Tuesday, April 12, 2011

distractions?

I'm currently busy planning Nick's 30th birthday party.  The truth is that Nick doesn't care of about his birthdays generally speaking.  If it is an excuse to have some fun, he is all good with that, but the actual birthday celebration isn't so important.  I on the other hand love birthdays.  I love to celebrate them and use them as an excuse for an extra good time.  A milestone birthday is an even bigger call for celebration!

So I have busied myself over the last few weeks planning for the big party for Nick.  It's been a good distraction for me.  I get to be creative and have tasks to accomplish.

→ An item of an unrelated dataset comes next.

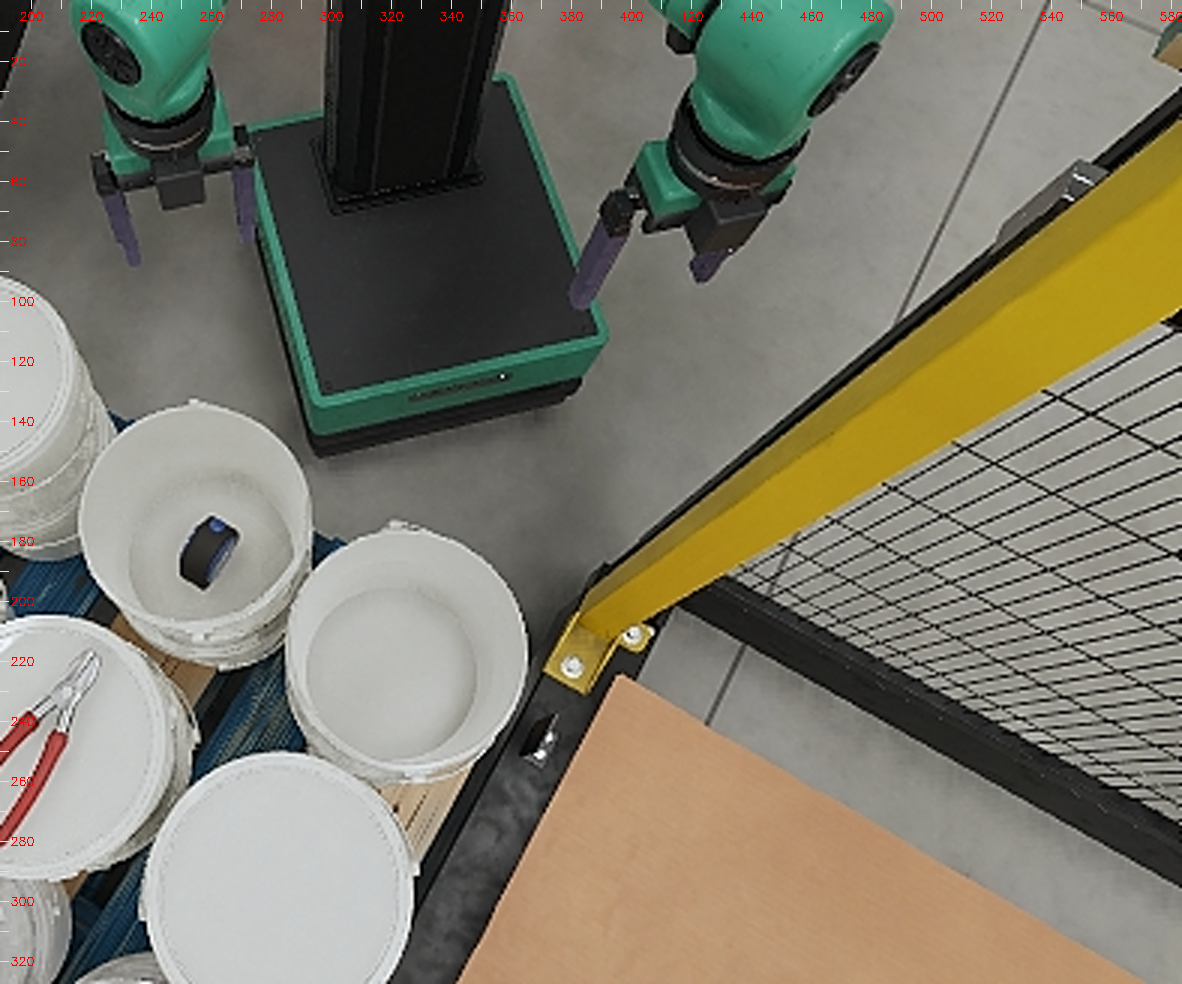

It does bring up the issue for me of overdoing it.  Every day I have to see how much energy I have (usually directly related to how much sleep I got the night before) and then decide what I can accomplish.  Usually I have at least one thing scheduled already.  The last several days I've been pretty scheduled and then had additional things come up that have made the days long.  Today was supposed to be an easy day, but an unexpected two hour visit to the bank sort of changed that (more on that tomorrow- it was a good thing I promise).

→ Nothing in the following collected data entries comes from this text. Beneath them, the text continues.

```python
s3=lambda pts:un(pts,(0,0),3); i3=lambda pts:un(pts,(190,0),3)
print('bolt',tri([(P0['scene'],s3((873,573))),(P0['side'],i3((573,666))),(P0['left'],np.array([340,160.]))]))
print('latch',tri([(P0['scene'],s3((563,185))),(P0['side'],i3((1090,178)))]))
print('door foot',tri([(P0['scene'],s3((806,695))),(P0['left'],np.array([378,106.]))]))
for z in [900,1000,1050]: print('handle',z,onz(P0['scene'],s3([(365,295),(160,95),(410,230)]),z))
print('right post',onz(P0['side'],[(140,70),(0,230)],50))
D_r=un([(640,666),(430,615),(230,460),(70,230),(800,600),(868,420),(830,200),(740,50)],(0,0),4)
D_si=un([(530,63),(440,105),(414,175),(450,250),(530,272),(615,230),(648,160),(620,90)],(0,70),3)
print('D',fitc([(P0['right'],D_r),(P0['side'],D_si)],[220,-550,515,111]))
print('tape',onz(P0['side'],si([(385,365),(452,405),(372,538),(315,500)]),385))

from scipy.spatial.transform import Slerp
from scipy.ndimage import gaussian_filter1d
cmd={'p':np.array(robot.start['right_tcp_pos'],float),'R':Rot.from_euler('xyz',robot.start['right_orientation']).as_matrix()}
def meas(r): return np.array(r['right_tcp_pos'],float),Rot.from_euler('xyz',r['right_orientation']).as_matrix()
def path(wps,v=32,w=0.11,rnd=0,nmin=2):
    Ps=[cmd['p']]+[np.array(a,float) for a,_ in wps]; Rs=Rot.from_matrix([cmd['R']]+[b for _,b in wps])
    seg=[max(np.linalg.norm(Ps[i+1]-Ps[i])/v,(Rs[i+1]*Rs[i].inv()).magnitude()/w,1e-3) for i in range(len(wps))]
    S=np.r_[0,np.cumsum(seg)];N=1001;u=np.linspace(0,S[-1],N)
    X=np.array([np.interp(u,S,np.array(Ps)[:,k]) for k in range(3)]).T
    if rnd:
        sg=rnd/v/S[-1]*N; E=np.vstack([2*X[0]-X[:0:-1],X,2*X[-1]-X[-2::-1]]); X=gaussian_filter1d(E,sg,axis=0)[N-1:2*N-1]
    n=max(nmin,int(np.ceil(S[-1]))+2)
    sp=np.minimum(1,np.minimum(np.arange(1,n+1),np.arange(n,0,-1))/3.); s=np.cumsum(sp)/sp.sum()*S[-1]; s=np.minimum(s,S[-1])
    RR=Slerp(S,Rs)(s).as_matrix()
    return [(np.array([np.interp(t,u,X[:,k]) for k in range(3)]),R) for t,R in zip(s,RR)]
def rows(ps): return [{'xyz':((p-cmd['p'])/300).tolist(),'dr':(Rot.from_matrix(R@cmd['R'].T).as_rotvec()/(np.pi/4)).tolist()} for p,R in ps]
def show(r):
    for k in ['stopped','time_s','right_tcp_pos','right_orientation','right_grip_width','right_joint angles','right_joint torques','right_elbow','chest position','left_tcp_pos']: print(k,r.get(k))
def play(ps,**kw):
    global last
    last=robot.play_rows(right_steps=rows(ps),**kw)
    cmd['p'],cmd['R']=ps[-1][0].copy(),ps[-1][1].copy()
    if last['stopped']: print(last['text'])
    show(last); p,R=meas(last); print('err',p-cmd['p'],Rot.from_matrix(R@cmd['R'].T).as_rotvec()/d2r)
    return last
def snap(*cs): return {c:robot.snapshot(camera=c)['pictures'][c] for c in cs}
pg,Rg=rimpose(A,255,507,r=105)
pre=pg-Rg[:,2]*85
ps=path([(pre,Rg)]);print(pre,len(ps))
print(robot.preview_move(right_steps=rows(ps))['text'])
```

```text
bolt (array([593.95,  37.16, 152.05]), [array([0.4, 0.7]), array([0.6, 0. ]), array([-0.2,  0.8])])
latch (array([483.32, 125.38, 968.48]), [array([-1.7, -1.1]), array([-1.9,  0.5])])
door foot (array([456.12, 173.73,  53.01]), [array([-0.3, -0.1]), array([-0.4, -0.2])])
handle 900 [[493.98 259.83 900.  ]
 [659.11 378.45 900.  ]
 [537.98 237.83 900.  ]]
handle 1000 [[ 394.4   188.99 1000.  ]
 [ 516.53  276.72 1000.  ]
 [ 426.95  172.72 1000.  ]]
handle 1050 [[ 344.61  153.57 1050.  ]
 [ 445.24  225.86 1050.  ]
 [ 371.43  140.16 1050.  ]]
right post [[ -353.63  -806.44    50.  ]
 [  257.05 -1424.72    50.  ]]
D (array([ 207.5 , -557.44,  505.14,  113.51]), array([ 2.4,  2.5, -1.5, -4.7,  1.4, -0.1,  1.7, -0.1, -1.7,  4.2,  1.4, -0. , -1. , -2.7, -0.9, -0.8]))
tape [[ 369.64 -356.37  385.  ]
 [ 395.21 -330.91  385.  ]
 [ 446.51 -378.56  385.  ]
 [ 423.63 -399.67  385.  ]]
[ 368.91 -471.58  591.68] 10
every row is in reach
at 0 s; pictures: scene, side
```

Always in the back of my mind I think "is it okay that I didn't nap today" or "will this put me at risk to get sick" or other similar thoughts.  My social worker tells me not to worry about it, that it is better to push past the fatigue.  I think on Monday I will have a heart to heart with my oncologist about this very topic.  If my labs and everything still look good, I suspect she will agree with my social worker.  But having never had cancer before- I wouldn't know! =)

Regardless, I'm doing well.  I'm confident the tumor is continuing to shrink just like it did after the first treatment.  I can really feel the difference this time with full confidence.  So, truthfully, nothing else matters!